Сент-Роз, видимо, был недоволен, что она застала его за этим занятием, и в свою очередь пошел в ванную. Казалось, он уже согласился остаться в этой комнате, не догадываясь, что Сандра выбрала ее с определенной целью. Впервые она принимала любовника в «святилище». Мысль об этом всегда была ей противна из-за известных предубеждений; однако Сандре страстно хотелось совершить это «святотатство» с Сент-Розом. Она сняла халатик, расстелила постель, улеглась на обычное место, положила одну руку под голову, другую на грудь, прислушалась к бульканью воды в трубе и внезапно потянула одеяло на себя; ей пришло в голову, что ночь любви с этим человеком, у которого так тревожно на душе, имеет совсем иной смысл, чем все другие ночи, словно она отдает ему не просто свое тело, но куда более значительную часть своего существа. Она думала о том, что до сих пор ни одно из ее любовных приключений не было похоже на это и что все они — она в этом не сомневалась — не затрагивали ее сердца. Сандра подумала также, что, отдавшись Сент-Розу, она уже не ощущала себя посторонним ему человеком, как это было с другими любовниками, но, напротив, сохраняла к нему душевную признательность — чувство, сходное с нежностью, да и сейчас она была глубоко взволнована его близостью, хотя он ее еще не коснулся.

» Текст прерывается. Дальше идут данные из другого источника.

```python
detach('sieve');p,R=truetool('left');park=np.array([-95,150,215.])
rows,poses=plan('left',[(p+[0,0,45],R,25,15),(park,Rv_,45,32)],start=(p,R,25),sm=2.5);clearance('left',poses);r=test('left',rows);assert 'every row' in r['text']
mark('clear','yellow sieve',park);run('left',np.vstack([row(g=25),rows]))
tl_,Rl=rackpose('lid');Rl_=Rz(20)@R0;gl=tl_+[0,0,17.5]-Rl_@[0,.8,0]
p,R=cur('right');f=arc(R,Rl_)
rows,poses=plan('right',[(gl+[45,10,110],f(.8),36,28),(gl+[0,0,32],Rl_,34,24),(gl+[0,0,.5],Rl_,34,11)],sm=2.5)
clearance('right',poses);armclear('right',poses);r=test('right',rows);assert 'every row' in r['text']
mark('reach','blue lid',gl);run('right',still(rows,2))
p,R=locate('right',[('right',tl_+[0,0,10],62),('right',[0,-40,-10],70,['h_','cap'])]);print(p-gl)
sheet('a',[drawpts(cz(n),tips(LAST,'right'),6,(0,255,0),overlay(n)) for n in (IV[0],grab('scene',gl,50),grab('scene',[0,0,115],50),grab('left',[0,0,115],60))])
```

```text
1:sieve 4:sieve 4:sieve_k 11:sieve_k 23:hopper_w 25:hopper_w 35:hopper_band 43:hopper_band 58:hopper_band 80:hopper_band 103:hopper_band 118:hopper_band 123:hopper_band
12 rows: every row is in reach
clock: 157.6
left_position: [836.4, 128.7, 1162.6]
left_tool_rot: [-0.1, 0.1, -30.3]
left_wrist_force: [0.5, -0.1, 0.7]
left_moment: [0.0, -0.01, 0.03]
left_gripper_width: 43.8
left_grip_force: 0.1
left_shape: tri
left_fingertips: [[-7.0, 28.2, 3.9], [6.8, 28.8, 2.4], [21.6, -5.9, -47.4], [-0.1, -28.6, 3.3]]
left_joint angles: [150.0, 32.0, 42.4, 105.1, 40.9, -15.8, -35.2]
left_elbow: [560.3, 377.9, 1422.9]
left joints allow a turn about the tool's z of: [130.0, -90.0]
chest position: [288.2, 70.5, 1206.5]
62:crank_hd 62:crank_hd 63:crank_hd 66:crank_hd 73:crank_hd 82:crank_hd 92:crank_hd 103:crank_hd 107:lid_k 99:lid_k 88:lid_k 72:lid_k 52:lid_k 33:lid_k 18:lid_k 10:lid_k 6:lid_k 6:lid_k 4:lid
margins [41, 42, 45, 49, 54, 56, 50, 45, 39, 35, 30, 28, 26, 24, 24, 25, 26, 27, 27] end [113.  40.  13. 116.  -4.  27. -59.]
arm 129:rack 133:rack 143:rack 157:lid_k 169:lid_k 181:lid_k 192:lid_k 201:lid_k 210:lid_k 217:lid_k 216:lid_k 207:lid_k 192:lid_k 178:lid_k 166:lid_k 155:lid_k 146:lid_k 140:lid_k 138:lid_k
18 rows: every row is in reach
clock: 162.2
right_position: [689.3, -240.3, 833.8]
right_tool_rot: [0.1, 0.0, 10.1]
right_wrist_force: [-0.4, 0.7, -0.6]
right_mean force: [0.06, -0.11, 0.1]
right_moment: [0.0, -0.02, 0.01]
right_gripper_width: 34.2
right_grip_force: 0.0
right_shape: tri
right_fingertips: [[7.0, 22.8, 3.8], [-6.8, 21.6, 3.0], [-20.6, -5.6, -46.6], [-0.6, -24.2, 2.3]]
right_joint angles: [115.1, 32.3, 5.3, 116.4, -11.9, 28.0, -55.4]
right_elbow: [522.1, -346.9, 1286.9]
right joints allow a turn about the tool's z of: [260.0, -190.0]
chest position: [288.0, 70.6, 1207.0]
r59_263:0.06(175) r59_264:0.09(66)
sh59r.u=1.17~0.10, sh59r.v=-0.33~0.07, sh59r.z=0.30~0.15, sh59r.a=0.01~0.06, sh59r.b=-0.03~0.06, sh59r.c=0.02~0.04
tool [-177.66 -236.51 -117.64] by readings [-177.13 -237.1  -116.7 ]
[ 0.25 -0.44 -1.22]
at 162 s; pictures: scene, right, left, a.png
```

Когда вернулся Сент-Роз с полотенцем, повязанным вокруг бедер, она неожиданно для себя протянула руку и потушила лампу у изголовья. Затем в темноте взяла его за руку и привлекла к себе, шепча слова, полные страсти, которых никогда раньше — в этом она была уверена — не произносили ее губы. И он осыпал ее ласками, шептал, что у нее прекрасная грудь, и Сандра слушала эти столь знакомые ей слова со смешанным чувством удовлетворения и покорности и кончиками пальцев, как это делают слепые, касалась лица Сент-Роза. Чаще всего она не позволяла своим возлюбленным целовать ее в губы, а если уклониться не удавалось, то не испытывала от этого радости, но, когда к ее губам прикоснулся Сент-Роз, Сандру охватил такой порыв любви, какого она еще не знала. И, лежа в его объятиях, она желала только одного — чтобы он познал всю полноту счастья. И когда, бурно дыша, Сент-Роз откинулся на подушку рядом с ней, Сандра положила голову ему на грудь с чувством, в котором не было ничего плотского, а была подлинная чистота. Не поторопился ли он зажечь свет? Во всяком случае, когда он нажал кнопку выключателя и лампочка у изголовья осветила его лицо, Сандра заметила, что Сент-Роз глядит куда-то в сторону, вид у него совершенно спокойный и уж вовсе не такой, как ей представлялось. Она упрекнула его за это тоном легкой иронии, но на большее не решилась, боясь разорвать тонкую нить, которая еще, быть может, их связывала, и в то же время у нее возникло желание поиздеваться над самой собою.
Сент-Роз молчал, глаза его были полузакрыты, и Сандра отстранилась от него, оперлась на локоть. Она смотрела на Сент-Роза, видела волосы на его груди, его сильные ноги, шрам на правой ноге. Он занимал место Луиджи, но эта мысль уже потеряла всякое значение. На что она надеялась? Больше значить для него, чувствовать, что она живет в его сердце. Сандра воскликнула: «Я никого, кроме вас, не любила!», потом, сконфуженная, повернулась к нему спиной в страхе, что он рассмеется или легкомысленно воспримет ее признание. И страх этот сдавил ей горло так сильно, что у нее полились слезы. Но Сент-Роз нежно поцеловал ее в плечо, едва коснувшись его губами, и сказал, что ему лучше подняться в свою комнату, ибо может произойти что-нибудь неожиданное. Этот довод не уязвил ее, а, напротив, успокоил, до такой степени она страшилась мыслей, причинивших ей боль.